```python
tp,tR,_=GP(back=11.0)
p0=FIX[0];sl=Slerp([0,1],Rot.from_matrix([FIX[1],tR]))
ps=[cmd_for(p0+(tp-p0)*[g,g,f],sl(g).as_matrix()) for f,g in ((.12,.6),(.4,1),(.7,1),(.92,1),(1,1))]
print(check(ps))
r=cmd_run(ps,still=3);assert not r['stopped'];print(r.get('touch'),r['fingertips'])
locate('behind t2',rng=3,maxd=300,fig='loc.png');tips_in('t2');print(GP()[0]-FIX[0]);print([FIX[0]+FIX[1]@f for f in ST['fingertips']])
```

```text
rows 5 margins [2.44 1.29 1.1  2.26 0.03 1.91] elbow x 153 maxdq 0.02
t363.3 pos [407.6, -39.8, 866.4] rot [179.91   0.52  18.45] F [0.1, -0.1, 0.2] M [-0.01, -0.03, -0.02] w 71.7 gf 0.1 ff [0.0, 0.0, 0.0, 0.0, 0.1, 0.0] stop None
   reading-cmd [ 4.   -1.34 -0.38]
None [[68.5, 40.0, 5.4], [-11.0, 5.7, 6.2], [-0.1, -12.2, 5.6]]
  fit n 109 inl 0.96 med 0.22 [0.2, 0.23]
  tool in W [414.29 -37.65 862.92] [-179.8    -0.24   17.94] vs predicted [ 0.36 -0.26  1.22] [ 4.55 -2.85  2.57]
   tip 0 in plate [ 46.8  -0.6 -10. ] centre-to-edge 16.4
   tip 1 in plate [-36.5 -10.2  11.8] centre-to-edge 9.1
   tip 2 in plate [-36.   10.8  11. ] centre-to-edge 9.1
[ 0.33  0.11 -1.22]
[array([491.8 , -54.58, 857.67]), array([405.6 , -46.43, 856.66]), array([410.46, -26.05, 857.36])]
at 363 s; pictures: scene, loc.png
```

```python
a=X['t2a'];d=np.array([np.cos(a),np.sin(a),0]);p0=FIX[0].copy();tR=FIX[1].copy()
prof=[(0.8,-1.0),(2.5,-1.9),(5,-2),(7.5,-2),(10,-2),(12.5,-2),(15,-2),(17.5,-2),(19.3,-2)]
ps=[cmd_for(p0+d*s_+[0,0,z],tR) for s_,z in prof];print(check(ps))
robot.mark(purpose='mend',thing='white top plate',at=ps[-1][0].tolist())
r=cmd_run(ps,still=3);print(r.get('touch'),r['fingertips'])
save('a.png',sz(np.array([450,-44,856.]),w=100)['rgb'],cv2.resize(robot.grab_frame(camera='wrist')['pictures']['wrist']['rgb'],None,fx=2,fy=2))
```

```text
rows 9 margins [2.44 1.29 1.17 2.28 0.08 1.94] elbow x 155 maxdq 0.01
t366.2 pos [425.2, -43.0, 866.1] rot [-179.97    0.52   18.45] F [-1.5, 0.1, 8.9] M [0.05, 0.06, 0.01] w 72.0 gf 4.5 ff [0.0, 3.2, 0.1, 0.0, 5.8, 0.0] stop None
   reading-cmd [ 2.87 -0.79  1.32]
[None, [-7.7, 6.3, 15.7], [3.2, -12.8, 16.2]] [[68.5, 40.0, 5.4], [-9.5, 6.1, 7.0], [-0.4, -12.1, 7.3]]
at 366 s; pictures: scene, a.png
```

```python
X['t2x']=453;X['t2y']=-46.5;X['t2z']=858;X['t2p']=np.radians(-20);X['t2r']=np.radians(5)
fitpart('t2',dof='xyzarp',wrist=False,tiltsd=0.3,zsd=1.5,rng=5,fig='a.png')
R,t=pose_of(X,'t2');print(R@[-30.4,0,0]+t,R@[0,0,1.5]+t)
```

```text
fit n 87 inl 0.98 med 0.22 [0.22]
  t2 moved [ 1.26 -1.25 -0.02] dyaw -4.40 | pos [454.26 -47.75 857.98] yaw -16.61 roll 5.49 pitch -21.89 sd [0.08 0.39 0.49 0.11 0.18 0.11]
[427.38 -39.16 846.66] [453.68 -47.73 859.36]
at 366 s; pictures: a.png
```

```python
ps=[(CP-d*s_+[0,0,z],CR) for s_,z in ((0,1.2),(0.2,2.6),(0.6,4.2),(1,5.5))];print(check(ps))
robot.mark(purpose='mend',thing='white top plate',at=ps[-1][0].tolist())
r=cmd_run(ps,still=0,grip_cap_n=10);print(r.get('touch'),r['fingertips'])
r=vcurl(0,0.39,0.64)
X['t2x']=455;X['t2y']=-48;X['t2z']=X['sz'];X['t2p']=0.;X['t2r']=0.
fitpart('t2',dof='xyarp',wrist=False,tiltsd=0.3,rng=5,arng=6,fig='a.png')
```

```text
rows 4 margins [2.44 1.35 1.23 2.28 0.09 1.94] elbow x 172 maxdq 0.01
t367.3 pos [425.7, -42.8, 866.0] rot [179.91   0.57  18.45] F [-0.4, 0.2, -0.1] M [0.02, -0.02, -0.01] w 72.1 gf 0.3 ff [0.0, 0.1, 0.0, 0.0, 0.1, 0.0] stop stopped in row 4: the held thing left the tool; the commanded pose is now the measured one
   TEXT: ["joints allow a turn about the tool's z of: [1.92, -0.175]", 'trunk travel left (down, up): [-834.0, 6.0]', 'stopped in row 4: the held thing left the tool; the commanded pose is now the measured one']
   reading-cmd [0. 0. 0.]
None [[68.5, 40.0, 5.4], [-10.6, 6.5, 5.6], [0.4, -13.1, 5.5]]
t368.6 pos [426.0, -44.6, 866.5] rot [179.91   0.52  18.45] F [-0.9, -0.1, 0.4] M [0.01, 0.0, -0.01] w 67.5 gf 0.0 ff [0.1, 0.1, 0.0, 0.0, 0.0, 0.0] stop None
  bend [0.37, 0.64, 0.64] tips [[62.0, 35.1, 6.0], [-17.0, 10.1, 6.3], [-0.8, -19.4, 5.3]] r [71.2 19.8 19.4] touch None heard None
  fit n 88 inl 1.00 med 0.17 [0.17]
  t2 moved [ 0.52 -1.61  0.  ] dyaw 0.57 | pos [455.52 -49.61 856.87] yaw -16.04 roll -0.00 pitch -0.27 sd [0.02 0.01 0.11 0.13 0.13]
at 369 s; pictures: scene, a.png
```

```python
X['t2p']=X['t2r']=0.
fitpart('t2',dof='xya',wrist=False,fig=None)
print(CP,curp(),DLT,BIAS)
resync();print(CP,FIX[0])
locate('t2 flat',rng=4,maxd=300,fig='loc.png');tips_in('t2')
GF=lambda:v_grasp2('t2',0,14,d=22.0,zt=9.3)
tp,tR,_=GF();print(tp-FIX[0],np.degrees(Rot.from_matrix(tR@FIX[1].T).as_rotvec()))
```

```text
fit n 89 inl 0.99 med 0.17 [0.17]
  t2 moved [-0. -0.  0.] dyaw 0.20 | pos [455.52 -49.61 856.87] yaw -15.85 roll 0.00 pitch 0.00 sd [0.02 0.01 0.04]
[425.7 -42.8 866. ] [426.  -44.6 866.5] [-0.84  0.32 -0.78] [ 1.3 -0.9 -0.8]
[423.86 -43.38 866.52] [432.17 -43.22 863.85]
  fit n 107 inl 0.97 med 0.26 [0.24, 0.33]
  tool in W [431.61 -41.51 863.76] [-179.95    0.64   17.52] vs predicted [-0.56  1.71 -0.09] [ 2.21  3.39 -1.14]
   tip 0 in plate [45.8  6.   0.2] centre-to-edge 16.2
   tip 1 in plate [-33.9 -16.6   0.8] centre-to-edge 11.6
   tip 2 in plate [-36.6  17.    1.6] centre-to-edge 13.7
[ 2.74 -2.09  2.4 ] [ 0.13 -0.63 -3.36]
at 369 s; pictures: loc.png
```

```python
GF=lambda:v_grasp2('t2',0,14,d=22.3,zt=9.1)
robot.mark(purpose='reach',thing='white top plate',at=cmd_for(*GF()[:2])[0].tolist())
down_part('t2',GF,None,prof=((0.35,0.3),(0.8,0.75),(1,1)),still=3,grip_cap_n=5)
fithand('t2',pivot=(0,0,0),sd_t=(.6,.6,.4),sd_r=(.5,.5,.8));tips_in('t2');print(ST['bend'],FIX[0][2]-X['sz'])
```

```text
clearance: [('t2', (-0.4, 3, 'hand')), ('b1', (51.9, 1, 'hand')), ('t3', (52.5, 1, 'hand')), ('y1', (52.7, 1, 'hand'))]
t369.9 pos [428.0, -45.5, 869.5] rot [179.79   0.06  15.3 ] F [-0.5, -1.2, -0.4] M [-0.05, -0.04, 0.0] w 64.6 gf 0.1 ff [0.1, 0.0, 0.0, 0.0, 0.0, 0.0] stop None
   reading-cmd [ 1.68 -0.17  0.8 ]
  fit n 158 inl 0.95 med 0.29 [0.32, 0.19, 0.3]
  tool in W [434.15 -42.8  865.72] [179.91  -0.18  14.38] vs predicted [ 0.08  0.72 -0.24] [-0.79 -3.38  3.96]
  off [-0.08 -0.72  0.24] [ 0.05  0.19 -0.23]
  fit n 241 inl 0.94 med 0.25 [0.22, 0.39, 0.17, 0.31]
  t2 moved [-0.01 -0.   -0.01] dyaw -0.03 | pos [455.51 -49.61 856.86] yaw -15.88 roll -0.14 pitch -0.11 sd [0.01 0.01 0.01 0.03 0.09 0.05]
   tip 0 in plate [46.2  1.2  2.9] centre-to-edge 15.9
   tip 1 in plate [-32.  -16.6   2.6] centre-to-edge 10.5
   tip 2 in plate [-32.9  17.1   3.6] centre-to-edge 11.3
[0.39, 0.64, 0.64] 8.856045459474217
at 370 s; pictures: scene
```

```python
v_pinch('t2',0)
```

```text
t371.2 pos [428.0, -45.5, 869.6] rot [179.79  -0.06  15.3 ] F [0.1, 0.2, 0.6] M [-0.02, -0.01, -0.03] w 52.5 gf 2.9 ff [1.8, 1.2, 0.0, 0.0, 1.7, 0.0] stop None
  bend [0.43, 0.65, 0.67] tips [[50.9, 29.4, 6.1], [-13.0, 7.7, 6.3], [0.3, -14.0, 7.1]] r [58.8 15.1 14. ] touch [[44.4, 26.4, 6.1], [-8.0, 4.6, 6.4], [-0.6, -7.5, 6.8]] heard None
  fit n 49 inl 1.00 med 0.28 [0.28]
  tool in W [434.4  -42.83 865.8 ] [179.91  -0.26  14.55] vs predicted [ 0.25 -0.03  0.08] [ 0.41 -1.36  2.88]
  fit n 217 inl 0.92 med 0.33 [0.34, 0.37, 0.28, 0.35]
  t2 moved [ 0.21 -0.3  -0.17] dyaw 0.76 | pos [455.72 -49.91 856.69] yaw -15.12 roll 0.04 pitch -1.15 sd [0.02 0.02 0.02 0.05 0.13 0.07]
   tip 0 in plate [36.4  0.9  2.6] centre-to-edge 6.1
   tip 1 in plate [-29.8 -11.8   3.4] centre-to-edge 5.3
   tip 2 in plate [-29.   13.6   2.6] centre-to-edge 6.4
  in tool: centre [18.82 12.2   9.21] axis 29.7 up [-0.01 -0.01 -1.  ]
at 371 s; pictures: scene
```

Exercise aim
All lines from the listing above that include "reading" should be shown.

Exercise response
   reading-cmd [ 4.   -1.34 -0.38]
   reading-cmd [ 2.87 -0.79  1.32]
   reading-cmd [0. 0. 0.]
   reading-cmd [ 1.68 -0.17  0.8 ]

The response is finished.